Oneri e spese detraibili riguardante il mantenimento dei figli

Sulla questione del trattamento fiscale degli assegni periodici versati per il mantenimento dei figli naturali, con la circolare 20/E del 13 maggio, l’Agenzia specifica che valgono le stesse regole applicate agli importi pagati per i figli legittimi: le somme sono escluse dalla base imponibile di chi le riceve e non possono essere dedotte dal reddito di chi le versa. Per quanto riguarda la deducibilità delle spese sostenute per il mantenimento della prole riportiamo di seguito un succinto elenco:
 
Oneri e spese detraibili
  • Spese di istruzione: godono della detrazione del 19%, al pari di qualsiasi altra spesa sostenuta per l’istruzione secondaria e universitaria, quelle per l’iscrizione ai conservatori e agli istituti musicali. Per questi ultimi la condizione è che siano pareggiati e non privati
  • Spese per attività sportive svolte dei ragazzi tra i cinque e i diciotto anni: la detrazione del 19%, per un importo non superiore a 210 euro, prevista dal Tuir, è fruibile solo se certificata nei modi stabiliti dal decreto interministeriale del 28 marzo 2007 (con bollettino bancario o postale oppure fattura, ricevuta o quietanza rilasciata dalla struttura sportiva, con indicazione dei suoi dati identificativi, causale del pagamento, attività sportiva esercitata, importo corrisposto, dati anagrafici del praticante l’attività sportiva e codice fiscale di chi paga), a prescindere da come e da chi sono organizzate tali attività
  • Spese per canoni di locazione sostenute da studenti universitari fuori sede: nel caso in cui ci siano più figli universitari, a carico dei genitori e con diversi contratti di locazione, la detrazione del 19% per i canoni di locazione, su un importo massimo di 2.633 euro, è fruibile sia da mamma sia da papà. Va però dimostrato l’effettivo pagamento dei canoni: il contratto non basta.
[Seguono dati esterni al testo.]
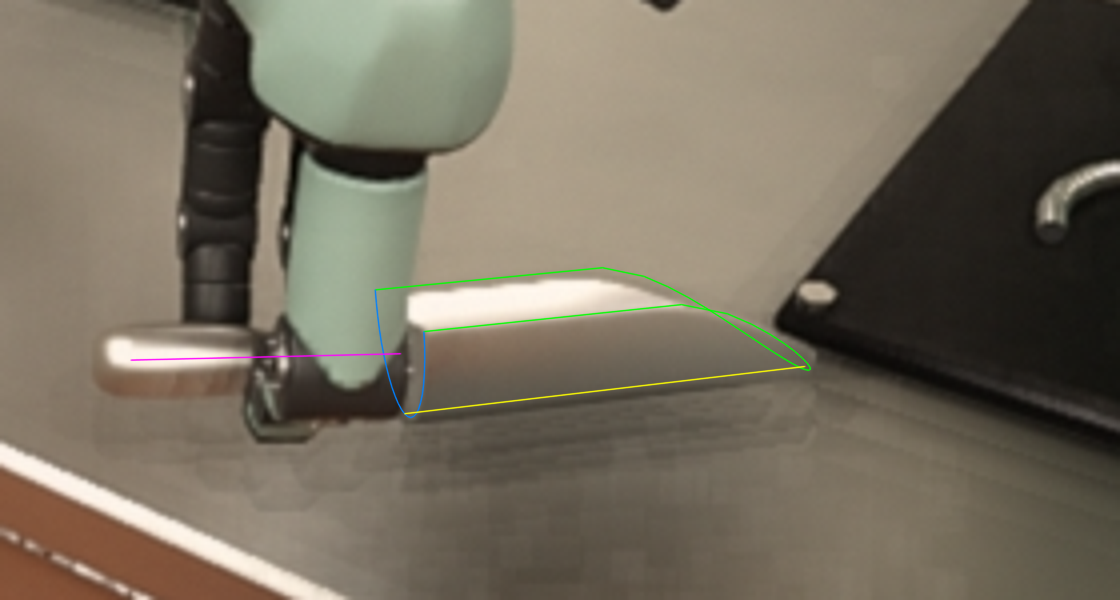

  • Spese sanitarie: detraibili quelle sostenute per le prestazioni rese da psicologi e psicoterapeuti per finalità terapeutiche, anche senza prescrizione medica. Più complicato invece capire se si può beneficiare dello sconto d’imposta in caso di acquisto di “dispositivi medici”. La semplice dicitura sullo scontrino non è sufficiente; per individuare i prodotti che danno diritto alla detrazione, è necessaria la documentazione dalla quale risulti la marcatura CE che ne attesta la conformità alle direttive europee
  • Agevolazioni in favore dei disabili: a prescindere dai criteri adottati dalla singola amministrazione locale per individuare gli invalidi civili cui attribuire benefici economici, le agevolazioni fiscali previste a favore dei disabili per l’acquisto di veicoli spettano se il certificato di invalidità fa esplicito riferimento, per i disabili motori, alla grave limitazione della capacità di deambulazione o alle ridotte/impedite capacità motorie permanenti, e, per i disabili psichici, alla natura psichica o mentale della patologia e alla sua gravità (per questi ultimi, è richiesto anche il riconoscimento dell’indennità di accompagnamento). L’acquisto di un’autovettura da parte di un disabile dà diritto alla detrazione Irpef anche se effettuato all’estero; si applicano le stesse regole previste per le spese sostenute in Italia. In aggiunta, occorre la traduzione giurata in lingua italiana del relativo documento di spesa, a meno che non si tratti di inglese, francese, tedesco o spagnolo; in tal caso, infatti, basta la traduzione sottoscritta del contribuente. Le spese sostenute per l’acquisto e la realizzazione di una piscina, anche se utilizzata per fini terapeutici (idrokinesiterapia) da parte di un portatore di handicap, non rientrano tra quelle sanitarie fiscalmente detraibili, poiché il beneficio previsto dal Tuir riguarda il trattamento sanitario, non la realizzazione o l’acquisto della struttura in cui il trattamento viene svolto.